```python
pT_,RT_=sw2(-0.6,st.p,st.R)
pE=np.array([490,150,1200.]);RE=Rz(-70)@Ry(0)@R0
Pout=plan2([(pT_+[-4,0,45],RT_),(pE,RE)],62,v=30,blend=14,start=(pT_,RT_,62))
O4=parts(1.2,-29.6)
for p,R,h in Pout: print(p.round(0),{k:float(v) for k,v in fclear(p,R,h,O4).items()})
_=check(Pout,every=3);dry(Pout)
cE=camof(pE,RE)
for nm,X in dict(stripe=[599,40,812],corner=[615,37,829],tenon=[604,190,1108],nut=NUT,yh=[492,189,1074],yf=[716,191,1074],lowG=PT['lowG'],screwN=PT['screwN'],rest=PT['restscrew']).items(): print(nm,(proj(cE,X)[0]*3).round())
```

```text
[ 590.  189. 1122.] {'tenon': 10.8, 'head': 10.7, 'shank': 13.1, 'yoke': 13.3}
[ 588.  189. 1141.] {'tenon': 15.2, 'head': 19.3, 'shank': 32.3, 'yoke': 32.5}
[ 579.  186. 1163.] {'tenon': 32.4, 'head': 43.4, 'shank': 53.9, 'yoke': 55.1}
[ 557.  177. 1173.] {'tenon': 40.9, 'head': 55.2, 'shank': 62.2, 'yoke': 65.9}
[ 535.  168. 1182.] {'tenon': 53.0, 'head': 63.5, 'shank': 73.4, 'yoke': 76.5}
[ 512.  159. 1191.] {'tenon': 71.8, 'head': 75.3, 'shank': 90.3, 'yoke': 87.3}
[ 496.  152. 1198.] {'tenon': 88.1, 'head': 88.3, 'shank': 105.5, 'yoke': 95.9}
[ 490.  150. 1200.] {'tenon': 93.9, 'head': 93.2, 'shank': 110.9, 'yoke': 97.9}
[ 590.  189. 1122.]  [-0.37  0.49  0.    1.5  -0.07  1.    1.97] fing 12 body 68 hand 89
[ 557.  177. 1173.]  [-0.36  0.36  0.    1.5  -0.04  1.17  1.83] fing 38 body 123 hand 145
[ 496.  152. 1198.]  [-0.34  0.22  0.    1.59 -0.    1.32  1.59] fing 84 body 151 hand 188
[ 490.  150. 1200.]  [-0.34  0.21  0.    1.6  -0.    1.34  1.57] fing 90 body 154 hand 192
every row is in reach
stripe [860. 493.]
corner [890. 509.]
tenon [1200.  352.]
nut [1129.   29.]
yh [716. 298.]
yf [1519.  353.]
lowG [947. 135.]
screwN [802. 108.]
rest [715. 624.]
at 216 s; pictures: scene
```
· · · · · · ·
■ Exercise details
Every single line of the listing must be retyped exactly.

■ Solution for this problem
```python
pT_,RT_=sw2(-0.6,st.p,st.R)
pE=np.array([490,150,1200.]);RE=Rz(-70)@Ry(0)@R0
Pout=plan2([(pT_+[-4,0,45],RT_),(pE,RE)],62,v=30,blend=14,start=(pT_,RT_,62))
O4=parts(1.2,-29.6)
for p,R,h in Pout: print(p.round(0),{k:float(v) for k,v in fclear(p,R,h,O4).items()})
_=check(Pout,every=3);dry(Pout)
cE=camof(pE,RE)
for nm,X in dict(stripe=[599,40,812],corner=[615,37,829],tenon=[604,190,1108],nut=NUT,yh=[492,189,1074],yf=[716,191,1074],lowG=PT['lowG'],screwN=PT['screwN'],rest=PT['restscrew']).items(): print(nm,(proj(cE,X)[0]*3).round())
```

```text
[ 590.  189. 1122.] {'tenon': 10.8, 'head': 10.7, 'shank': 13.1, 'yoke': 13.3}
[ 588.  189. 1141.] {'tenon': 15.2, 'head': 19.3, 'shank': 32.3, 'yoke': 32.5}
[ 579.  186. 1163.] {'tenon': 32.4, 'head': 43.4, 'shank': 53.9, 'yoke': 55.1}
[ 557.  177. 1173.] {'tenon': 40.9, 'head': 55.2, 'shank': 62.2, 'yoke': 65.9}
[ 535.  168. 1182.] {'tenon': 53.0, 'head': 63.5, 'shank': 73.4, 'yoke': 76.5}
[ 512.  159. 1191.] {'tenon': 71.8, 'head': 75.3, 'shank': 90.3, 'yoke': 87.3}
[ 496.  152. 1198.] {'tenon': 88.1, 'head': 88.3, 'shank': 105.5, 'yoke': 95.9}
[ 490.  150. 1200.] {'tenon': 93.9, 'head': 93.2, 'shank': 110.9, 'yoke': 97.9}
[ 590.  189. 1122.]  [-0.37  0.49  0.    1.5  -0.07  1.    1.97] fing 12 body 68 hand 89
[ 557.  177. 1173.]  [-0.36  0.36  0.    1.5  -0.04  1.17  1.83] fing 38 body 123 hand 145
[ 496.  152. 1198.]  [-0.34  0.22  0.    1.59 -0.    1.32  1.59] fing 84 body 151 hand 188
[ 490.  150. 1200.]  [-0.34  0.21  0.    1.6  -0.    1.34  1.57] fing 90 body 154 hand 192
every row is in reach
stripe [860. 493.]
corner [890. 509.]
tenon [1200.  352.]
nut [1129.   29.]
yh [716. 298.]
yf [1519.  353.]
lowG [947. 135.]
screwN [802. 108.]
rest [715. 624.]
at 216 s; pictures: scene
```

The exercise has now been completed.